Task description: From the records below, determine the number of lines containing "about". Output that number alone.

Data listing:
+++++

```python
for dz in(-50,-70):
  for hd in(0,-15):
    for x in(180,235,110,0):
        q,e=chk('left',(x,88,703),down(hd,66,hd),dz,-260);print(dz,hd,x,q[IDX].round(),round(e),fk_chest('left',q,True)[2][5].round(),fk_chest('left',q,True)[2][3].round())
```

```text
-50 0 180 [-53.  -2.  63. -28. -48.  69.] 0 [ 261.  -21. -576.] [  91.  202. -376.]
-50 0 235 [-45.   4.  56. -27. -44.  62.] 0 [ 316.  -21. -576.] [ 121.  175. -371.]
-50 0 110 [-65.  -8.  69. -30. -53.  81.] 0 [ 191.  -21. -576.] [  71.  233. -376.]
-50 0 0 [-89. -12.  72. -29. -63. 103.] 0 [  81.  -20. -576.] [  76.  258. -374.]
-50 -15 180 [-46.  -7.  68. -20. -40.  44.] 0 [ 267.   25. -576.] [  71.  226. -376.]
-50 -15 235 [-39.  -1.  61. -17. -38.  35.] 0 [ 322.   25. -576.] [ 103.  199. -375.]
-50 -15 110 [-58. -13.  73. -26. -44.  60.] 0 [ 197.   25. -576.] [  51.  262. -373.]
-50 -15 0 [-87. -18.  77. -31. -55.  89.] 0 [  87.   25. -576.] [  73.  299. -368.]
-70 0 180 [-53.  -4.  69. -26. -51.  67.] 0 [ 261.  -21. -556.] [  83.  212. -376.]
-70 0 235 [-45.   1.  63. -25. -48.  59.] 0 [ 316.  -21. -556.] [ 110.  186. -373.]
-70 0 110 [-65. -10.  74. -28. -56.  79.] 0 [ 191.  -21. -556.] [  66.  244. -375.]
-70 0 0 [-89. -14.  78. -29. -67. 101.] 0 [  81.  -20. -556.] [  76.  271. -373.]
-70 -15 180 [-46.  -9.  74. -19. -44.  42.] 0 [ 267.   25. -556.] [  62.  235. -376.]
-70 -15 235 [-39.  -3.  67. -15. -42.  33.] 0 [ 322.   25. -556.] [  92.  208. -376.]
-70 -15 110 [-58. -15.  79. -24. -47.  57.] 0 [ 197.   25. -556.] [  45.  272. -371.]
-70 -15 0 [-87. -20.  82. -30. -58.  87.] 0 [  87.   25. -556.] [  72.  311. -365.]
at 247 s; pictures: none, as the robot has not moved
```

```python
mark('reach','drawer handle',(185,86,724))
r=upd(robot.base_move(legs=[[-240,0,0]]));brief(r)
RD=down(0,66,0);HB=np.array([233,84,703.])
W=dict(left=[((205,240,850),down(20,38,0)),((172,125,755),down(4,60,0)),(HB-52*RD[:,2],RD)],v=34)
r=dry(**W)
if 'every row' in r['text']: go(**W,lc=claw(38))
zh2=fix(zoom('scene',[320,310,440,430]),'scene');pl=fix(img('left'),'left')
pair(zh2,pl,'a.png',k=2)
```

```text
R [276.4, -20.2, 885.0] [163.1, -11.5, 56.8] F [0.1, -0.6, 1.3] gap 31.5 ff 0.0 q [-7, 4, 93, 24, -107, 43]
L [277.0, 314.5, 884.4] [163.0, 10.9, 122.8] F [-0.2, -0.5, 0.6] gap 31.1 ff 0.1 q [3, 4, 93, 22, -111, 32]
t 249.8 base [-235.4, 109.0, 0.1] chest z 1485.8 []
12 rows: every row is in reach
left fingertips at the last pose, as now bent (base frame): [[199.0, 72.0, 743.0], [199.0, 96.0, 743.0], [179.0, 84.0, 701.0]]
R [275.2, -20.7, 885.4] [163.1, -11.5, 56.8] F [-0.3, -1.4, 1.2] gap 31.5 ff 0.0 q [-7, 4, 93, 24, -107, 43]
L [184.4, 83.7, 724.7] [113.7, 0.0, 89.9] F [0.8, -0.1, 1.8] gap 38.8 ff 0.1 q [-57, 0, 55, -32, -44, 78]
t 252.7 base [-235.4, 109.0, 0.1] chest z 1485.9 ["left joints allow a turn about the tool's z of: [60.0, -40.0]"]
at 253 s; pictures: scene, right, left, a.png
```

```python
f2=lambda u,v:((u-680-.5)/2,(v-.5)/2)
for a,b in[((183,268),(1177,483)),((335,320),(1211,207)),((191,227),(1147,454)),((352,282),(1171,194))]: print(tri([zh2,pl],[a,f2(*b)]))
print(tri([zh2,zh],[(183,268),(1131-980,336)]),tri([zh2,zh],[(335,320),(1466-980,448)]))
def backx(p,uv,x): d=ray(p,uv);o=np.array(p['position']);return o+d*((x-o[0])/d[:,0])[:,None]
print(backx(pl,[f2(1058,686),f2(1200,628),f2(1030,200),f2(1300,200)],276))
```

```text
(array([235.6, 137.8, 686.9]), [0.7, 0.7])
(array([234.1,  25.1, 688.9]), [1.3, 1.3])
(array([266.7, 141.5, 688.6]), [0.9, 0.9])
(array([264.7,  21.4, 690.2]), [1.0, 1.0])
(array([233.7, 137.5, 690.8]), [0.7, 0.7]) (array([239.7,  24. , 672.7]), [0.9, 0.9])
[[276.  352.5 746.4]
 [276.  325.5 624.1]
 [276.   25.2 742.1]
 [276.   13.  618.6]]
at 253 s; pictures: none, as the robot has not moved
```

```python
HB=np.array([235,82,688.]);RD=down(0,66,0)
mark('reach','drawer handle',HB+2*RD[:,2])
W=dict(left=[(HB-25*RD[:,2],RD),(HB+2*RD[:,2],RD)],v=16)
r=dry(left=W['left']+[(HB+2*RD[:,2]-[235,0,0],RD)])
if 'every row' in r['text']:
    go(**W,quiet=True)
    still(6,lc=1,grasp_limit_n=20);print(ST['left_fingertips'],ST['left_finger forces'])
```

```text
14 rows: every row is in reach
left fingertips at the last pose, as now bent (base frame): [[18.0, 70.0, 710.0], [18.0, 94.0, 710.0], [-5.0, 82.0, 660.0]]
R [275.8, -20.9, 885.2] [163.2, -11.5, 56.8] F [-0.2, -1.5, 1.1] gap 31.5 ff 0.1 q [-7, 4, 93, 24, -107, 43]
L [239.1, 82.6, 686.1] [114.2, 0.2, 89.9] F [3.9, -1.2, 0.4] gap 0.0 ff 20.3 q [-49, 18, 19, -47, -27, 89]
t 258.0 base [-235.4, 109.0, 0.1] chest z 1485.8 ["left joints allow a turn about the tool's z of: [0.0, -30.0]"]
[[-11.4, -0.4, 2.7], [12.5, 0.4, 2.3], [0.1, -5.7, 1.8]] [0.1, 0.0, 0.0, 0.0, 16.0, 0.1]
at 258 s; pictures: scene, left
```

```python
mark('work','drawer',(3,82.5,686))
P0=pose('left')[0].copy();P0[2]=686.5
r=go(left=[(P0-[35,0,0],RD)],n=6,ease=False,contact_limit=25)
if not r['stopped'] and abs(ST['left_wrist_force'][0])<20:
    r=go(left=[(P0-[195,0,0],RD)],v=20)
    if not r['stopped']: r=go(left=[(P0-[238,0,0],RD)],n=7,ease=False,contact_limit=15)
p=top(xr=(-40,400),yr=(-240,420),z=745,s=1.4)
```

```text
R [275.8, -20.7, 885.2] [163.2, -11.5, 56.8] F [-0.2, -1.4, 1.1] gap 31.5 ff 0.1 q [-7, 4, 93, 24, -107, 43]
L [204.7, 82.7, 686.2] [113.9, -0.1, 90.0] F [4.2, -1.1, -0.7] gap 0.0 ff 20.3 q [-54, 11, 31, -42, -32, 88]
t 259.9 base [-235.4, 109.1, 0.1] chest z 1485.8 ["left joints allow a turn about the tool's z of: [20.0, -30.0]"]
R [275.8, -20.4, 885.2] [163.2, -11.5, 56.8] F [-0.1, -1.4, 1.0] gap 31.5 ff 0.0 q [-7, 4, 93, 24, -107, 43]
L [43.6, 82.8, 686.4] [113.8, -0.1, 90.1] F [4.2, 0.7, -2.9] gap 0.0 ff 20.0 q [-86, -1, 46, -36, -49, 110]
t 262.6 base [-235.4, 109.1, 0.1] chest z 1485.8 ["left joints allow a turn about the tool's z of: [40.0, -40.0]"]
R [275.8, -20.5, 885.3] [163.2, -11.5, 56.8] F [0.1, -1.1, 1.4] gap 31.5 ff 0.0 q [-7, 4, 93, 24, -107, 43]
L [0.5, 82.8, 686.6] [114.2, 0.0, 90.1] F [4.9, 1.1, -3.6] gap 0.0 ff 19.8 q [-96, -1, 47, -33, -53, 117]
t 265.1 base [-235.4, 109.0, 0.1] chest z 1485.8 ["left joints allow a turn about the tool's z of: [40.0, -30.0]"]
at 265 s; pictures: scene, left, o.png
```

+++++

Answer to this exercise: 5